WaterGetting the salt out

By David L. Chandler

Published 22 October 2014

The boom in oil and gas produced through hydraulic fracturing, or fracking, is seen as a boon for meeting U.S. energy needs. But one byproduct of the process is millions of gallons of water that’s much saltier than seawater, after leaching salts from rocks deep below the surface. Study shows electrodialysis can provide cost-effective treatment of salty water from fracked wells.

The boom in oil and gas produced through hydraulic fracturing, or fracking, is seen as a boon for meeting U.S. energy needs. But one byproduct of the process is millions of gallons of water that’s much saltier than seawater, after leaching salts from rocks deep below the surface.

Now researchers at MIT and in Saudi Arabia say they have found an economical solution for removing the salt from this water. The new analysis appears in the journal Applied Energy, in a paper co-authored by MIT professor John Lienhard, postdoc Ronan McGovern, and four others.

The method they propose for treating the “produced water” that flows from oil and gas wells throughout their operation is one that has been known for decades, but had not been considered a viable candidate for extremely high-salinity water, such as that produced from oil and gas wells. The technology, electrodialysis, “has been around for at least 50 years,” says Lienhard, the Abdul Latif Jameel Professor of Water and Food as well as director of the Center for Clean Water and Clean Energy at MIT and King Fahd University of Petroleum and Minerals (KFUPM).

The research team also included graduate student Adam Weiner, graduate student Lige Sun, and undergraduate Chester Chambers at MIT, and Professor Syed Zubair at KFUPM.

“Electrodialysis is generally thought of as being advantageous for relatively low-salinity water,” Lienhard says — such as the brackish, shallow groundwater found in many locations, generally with salinity around one-tenth that of seawater. But electrodialysis also turns out to be economically viable at the other end of the salinity spectrum, the new analysis shows.

Extra salty
Produced water from fossil-fuel wells can have salinity three to six times greater than that of seawater; the new research indicates that this salt can be effectively removed through a succession of stages of electrodialysis.

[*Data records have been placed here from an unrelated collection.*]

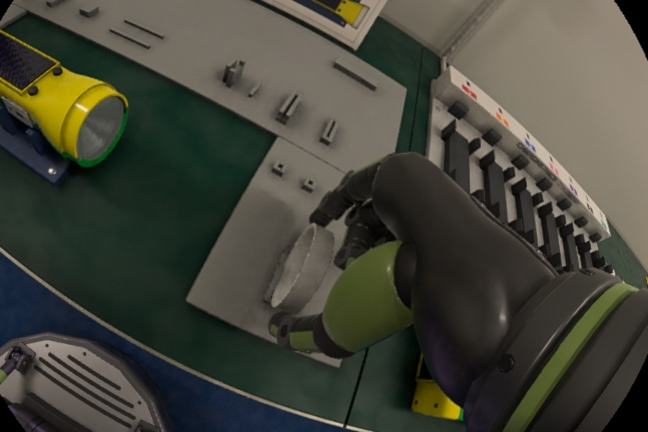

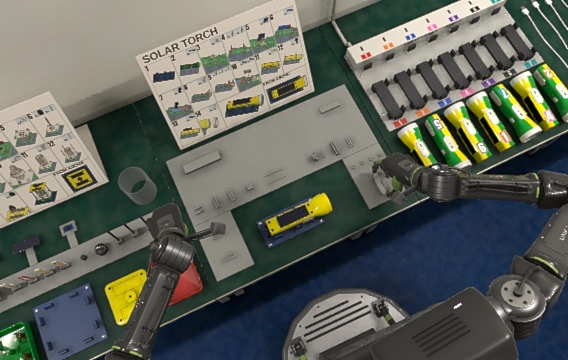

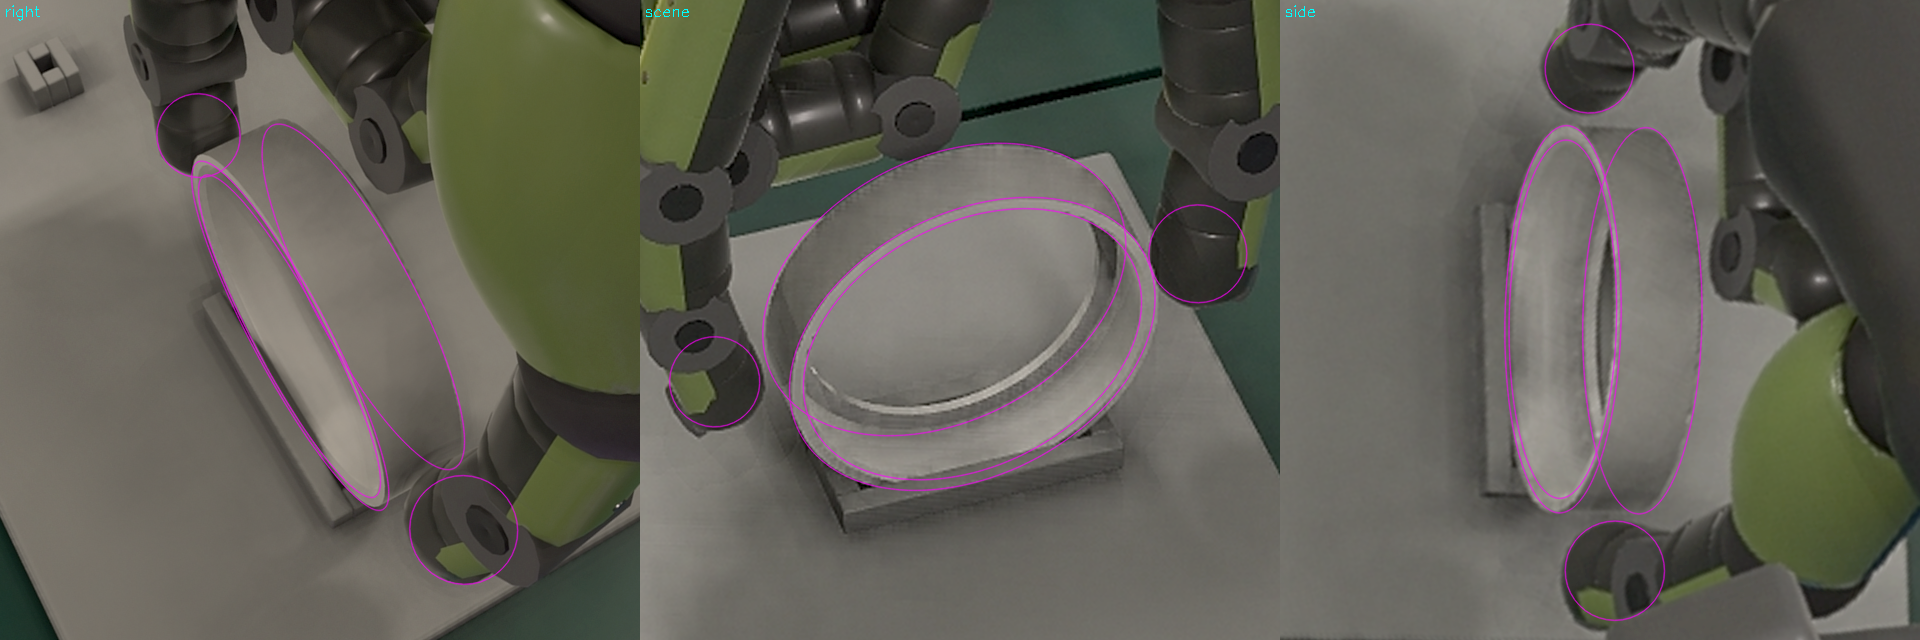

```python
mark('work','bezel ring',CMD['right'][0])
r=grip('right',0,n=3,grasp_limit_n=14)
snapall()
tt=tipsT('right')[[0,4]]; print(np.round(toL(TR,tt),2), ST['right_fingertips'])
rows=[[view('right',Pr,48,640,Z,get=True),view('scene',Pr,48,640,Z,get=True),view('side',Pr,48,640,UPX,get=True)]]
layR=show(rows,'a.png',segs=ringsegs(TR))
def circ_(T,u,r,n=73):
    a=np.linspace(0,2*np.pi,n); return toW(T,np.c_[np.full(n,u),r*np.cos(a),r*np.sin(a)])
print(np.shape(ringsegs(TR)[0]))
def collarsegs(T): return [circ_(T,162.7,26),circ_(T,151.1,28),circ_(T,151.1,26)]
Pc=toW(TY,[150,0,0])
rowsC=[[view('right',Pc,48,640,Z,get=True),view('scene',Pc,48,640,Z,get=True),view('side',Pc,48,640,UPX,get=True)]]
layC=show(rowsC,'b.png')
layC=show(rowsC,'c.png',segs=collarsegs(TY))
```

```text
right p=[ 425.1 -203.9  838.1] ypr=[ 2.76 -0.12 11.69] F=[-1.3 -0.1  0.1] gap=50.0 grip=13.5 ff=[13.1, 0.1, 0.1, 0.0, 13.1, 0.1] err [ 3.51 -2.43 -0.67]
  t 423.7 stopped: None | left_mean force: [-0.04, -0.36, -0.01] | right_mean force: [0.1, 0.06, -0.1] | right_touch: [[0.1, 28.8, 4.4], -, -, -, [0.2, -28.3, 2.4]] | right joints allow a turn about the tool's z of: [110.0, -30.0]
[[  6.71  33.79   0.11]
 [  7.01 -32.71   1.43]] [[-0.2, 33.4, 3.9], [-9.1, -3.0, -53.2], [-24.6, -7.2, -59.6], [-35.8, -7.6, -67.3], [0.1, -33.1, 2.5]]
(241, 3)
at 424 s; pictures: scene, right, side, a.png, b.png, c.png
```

The idea would not be to purify the water sufficiently to make it potable, the researchers say. Rather, it could be cleaned up enough to enable its reuse as part of the hydraulic fracturing fluid injected in subsequent wells, significantly reducing the water needed from other sources.

Lienhard explains that if you’re trying to make pure water, electrodialysis becomes less and less efficient as the water gets less saline, because it requires that electric current flow through the water itself: Salty water conducts electricity well, but pure water does not.